Flavio-Shiró, artista que completará 90 anos em agosto, realiza uma notável individual na Pinakotkeke, reunindo uma seleção de pinturas, desenhos, fotografias e objetos, a maioria inéditos além de filmes em curta-metragem dirigidos por Adam Tanaka, seu neto e lançamento de um livro sobre o artista editado pela galeria. São 26 pinturas, 12 obras sobre papel, traçando um perfil de sua obra do figurativismo a transição para o abstracionismo informal até a retomada da figuração com curadoria de Max Perlingeiro.

Flavio-Shiró se preocupa com a pureza da linguagem da arte nas suas mais diversas técnicas e suportes. A sua obra se estrutura entre o abstracionismo e o expressionismo, uma força pictórica enraizada na visão da terra tanto na sua brutalidade como no seu lirismo.

Nos confrontos da própria realidade humana, o artista traça um perfil das emoções, que surgem com o convívio das recordações e das experiências acumuladas num trajeto artístico vinculado ao fluxo da reflexão e da criatividade. Há alguns anos atrás, Flavio-Shiró me revelou interessantes lances de suas incursões pelo campo das visuais, com um sutil sotaque francês, típico de um quase verdadeiro parisiense.

Na ocasião, Shiró afirmava “a arte nasceu para mim na vivencia com meu pai, que era pintor, profissão marginalizada na época em que minha família saída do Japão em 1932, se instalava no Pará, região amazônica. Tendo nascido em 1928, no norte do Japão, em Sapporo, uma das regiões   mais frias do país do sol nascente para depois de alguns meses se instalar nos trópicos, foi um choque cultural e climático.

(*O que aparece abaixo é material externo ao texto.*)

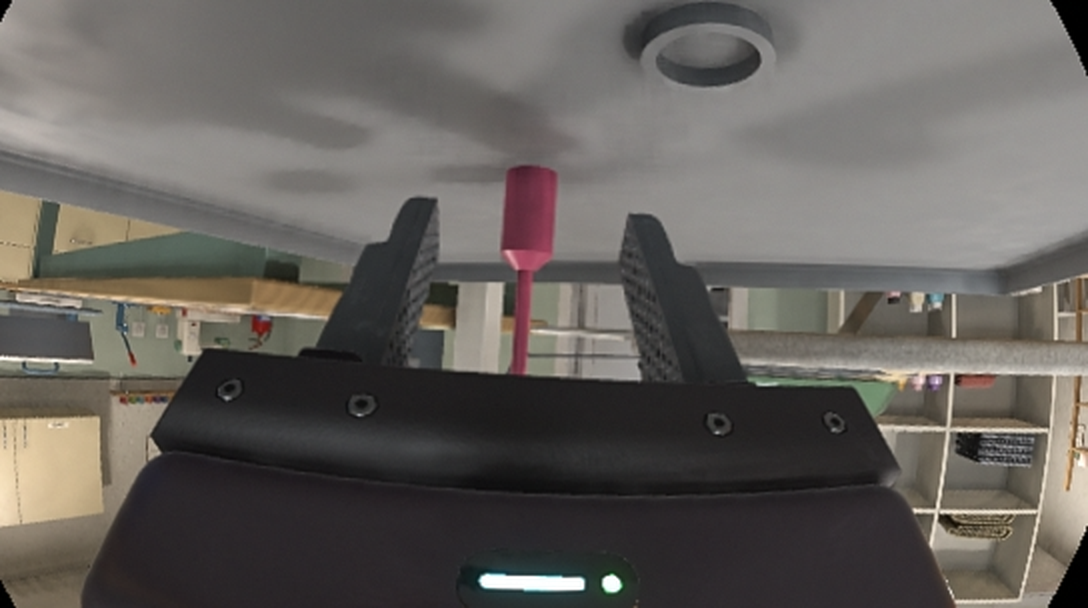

Em dado momento, indagado como se definia, disse: “sou uma pessoa que saiu do congelador para entrar no forno”. Após sete anos na região amazônica, a família de Shiró se muda para São Paulo, era época da II Guerra Mundial, seu pai sendo dentista, pintava nas horas de folga, uma pintura bem acabada, fazia retratos de parentes, chegando a ampliar fotos antigas com detalhes minuciosos.

O primeiro quadro pintado por Shiró foi na Rua Fagundes, em cima de um telhado, a paisagem de São Paulo era ainda calma, com muitas áreas verdes. A emoção foi inesquecível, o cheiro da tinta é até hoje sentida pelo artista, numa época que nem cavalete possuía. Entrou na Escola Profissional Getúlio Vargas e durante um ano cursou o vocacional com aulas práticas de marcenaria, entalhe, fundição e eletricidade.

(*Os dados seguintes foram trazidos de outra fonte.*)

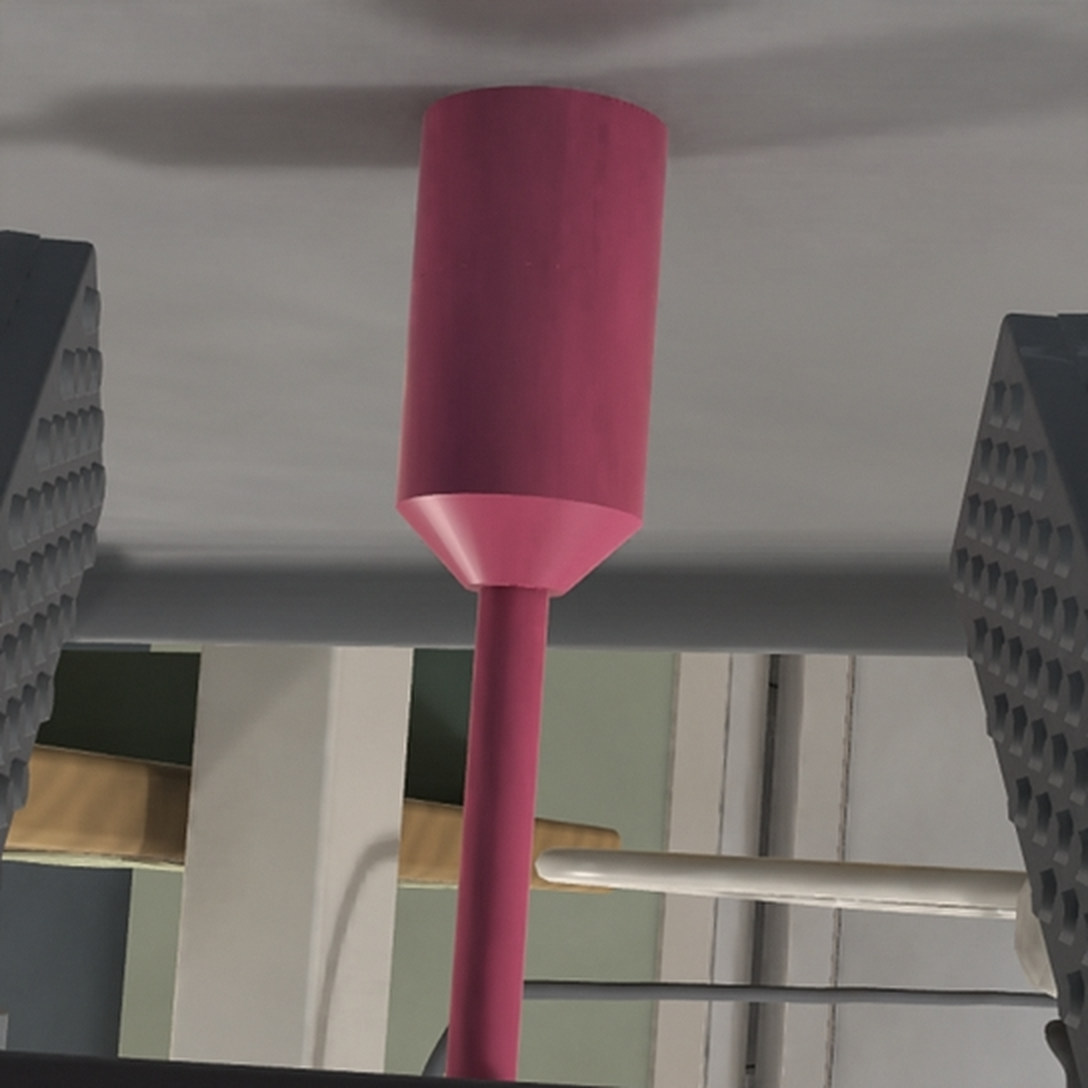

Todo esse aprendizado não tinha muita relação com a pintura, mas possibilitou exercitar a habilidade manual indispensável ao bom desempenho do próprio ato de pintar. Na parte da manhã havia aulas teóricas e entre os frequentadores, se destacavam Marcelo Grassmann, Luiz Sacilotto e Octávio Araújo. A existência dessa Escola lhe proporcionou uma sólida base para o domínio da técnica.

Na década de 40, o Grupo Santa Helena se destacava pelo própria clima de camaradagem criado no ateliê de Rebolo. Naquela época, Shiró tinha uns 14 anos e de vez em quando frequentava aquele reduto artístico que reunia nomes como Alfredo Volpi, Cesar Lacanna, Mario Zanini, Alfredo Rizzoti, Manuel Martins, Aldo Bonadei, Pennacchi e tantos outros. Todos tinham um métier à parte, Volpi e Mario Zanini faziam cerâmica com Paulo Rossi Osir na Osirarte.

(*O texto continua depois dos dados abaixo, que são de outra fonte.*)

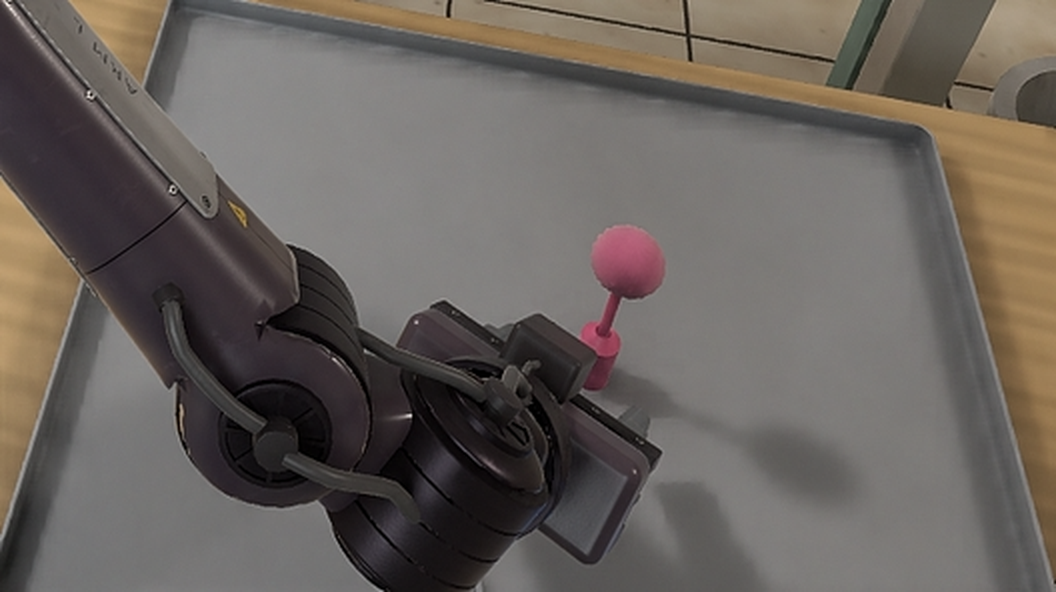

Shiró chegou a trabalhar na Cerâmica Tasca com Lacanna. Foi um período fértil e divertido. Nos fins de semana todos pintavam São Paulo, principalmente a periferia com seus recantos típicos. Ao término da guerra, chegam novas ideias em termos de arte, a Bienal introduzia o abstracionismo, mas a reação foi brutal, a maioria dos artistas não estava sintonizada, houve uma desorientação geral.

A Bienal no entanto estimulou Shiró a conhecer a arte contemporânea mais profundamente, teve até vontade de ir à Europa para ver o que acontecia. Planejava viajar por alguns meses, mas acabou permanecendo, criou raízes. Em 1953 estava instalado em Paris com seu próprio ateliê. Continuou a ter contatos com o Brasil, sua família morava aqui e os laços sentimentais são muito fortes.

A arte tem uma dimensão ampla, as fronteiras se desfazem, a linguagem universal predomina partindo sempre do regional. Shiró presenciou os últimos tempos do existencialismo, como o auge da arte informal, o tachismo e o abstracionismo que influenciou o mundo todo. Residindo a mais de 50 anos em Paris e permanecendo alguns meses do ano no Rio de Janeiro, Shiró realiza uma pintura expressionista de forte impacto que pode ser comprovada na sua atual individual no privilegiado espaço da Pinakotkeke, situado no bairro do Morumbi.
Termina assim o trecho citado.